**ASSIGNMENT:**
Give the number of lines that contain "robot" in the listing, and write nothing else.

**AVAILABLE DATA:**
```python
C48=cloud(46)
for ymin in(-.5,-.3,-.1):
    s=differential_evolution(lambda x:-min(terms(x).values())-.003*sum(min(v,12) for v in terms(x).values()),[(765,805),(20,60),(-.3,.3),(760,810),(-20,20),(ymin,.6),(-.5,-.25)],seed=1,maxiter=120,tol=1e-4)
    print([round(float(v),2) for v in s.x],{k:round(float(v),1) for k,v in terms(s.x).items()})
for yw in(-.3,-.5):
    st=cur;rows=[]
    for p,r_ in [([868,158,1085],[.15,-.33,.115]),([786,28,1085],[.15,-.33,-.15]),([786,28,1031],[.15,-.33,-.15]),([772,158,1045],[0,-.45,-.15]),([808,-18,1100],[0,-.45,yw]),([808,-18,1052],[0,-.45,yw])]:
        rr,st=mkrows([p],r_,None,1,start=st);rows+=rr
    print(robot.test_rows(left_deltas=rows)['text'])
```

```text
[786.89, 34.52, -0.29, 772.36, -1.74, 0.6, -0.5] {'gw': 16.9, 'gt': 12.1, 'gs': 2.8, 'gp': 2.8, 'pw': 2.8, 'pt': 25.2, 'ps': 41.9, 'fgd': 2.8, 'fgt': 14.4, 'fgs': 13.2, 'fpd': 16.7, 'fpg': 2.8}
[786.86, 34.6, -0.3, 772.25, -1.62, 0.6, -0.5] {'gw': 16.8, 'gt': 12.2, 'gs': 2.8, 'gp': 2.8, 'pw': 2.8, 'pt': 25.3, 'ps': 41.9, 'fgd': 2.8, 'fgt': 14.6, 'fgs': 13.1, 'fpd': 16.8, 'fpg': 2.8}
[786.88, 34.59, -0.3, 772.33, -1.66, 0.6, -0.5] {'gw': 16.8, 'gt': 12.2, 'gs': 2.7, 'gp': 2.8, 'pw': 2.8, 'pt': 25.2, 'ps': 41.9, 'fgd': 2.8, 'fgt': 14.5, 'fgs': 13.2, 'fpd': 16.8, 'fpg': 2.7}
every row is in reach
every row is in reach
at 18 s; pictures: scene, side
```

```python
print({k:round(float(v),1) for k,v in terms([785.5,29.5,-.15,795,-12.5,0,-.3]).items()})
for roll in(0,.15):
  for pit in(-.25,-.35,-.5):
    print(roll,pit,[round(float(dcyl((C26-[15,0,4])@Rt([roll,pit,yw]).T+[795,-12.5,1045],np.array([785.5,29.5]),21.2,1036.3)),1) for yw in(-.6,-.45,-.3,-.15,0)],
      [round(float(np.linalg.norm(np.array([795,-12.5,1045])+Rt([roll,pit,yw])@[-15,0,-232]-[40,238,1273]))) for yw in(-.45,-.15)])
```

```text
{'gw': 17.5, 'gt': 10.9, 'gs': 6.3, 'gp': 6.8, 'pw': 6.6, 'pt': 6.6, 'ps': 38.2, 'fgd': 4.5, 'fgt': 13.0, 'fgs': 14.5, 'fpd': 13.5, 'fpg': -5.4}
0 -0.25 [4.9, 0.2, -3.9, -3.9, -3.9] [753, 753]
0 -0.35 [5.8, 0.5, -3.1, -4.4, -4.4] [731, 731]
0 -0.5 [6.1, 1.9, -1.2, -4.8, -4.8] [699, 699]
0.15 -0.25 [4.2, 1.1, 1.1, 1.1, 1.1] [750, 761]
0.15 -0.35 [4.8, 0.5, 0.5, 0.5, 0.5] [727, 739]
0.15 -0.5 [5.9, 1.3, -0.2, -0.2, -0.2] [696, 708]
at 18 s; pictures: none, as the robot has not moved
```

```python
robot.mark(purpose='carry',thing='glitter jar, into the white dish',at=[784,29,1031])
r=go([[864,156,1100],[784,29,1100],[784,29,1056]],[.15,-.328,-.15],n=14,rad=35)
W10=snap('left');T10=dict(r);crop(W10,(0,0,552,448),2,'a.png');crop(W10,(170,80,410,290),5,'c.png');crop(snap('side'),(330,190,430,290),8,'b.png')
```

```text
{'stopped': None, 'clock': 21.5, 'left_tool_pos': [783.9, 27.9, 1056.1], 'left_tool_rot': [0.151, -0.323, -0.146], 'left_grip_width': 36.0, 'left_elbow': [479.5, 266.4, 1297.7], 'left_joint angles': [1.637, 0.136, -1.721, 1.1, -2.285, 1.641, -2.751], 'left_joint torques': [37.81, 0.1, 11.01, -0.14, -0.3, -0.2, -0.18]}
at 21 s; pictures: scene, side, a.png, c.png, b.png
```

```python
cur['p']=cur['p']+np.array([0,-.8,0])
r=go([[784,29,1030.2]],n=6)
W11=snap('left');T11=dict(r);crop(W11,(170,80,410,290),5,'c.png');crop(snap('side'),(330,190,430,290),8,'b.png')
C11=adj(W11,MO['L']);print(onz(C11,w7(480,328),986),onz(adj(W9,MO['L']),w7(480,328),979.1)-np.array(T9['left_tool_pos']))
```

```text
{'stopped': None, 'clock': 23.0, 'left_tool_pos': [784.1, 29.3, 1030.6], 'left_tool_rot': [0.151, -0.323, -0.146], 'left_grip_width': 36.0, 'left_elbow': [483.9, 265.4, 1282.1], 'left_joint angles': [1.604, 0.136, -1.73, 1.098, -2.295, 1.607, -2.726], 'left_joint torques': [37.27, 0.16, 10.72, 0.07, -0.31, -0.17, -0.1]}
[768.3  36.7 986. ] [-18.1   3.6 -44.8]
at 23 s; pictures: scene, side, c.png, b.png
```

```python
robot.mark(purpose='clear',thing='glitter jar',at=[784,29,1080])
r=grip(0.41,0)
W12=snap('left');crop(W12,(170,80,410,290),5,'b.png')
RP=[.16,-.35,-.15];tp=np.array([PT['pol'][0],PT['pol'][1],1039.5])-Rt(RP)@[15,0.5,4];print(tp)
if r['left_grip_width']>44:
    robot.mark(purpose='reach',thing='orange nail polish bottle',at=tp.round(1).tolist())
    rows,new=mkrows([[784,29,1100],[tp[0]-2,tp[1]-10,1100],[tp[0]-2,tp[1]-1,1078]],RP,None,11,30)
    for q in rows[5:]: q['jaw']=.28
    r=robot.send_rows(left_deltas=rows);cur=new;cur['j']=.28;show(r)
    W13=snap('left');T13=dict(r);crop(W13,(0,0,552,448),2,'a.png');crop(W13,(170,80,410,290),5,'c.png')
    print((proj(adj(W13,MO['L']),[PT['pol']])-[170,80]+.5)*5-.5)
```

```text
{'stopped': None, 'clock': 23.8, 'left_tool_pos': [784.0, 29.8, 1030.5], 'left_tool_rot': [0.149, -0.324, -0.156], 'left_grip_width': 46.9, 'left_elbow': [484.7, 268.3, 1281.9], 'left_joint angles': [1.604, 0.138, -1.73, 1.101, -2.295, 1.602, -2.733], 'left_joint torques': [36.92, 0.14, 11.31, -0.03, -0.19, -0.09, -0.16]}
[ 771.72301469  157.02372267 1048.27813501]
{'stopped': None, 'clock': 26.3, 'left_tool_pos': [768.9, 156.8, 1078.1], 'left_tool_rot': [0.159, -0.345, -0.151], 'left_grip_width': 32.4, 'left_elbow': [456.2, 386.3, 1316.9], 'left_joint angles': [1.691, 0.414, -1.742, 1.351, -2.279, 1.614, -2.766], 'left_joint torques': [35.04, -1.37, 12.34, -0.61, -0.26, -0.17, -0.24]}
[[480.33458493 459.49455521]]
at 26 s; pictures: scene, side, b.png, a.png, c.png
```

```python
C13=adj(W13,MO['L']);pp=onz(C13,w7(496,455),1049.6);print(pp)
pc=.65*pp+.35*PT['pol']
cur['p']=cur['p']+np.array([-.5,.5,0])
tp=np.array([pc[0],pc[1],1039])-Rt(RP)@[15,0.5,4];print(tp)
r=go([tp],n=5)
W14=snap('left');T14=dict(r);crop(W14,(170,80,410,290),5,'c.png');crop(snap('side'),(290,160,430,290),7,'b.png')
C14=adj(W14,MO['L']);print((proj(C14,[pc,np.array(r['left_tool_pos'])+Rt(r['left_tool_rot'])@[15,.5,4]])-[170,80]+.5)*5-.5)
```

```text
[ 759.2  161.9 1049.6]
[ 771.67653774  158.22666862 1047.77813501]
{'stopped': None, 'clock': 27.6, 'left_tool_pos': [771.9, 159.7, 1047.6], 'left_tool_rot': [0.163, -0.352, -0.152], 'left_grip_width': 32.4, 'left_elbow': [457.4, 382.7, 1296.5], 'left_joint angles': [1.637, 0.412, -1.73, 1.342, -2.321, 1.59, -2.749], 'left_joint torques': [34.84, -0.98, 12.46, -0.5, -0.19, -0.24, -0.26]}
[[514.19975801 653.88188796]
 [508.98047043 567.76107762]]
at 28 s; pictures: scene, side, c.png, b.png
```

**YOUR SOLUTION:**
6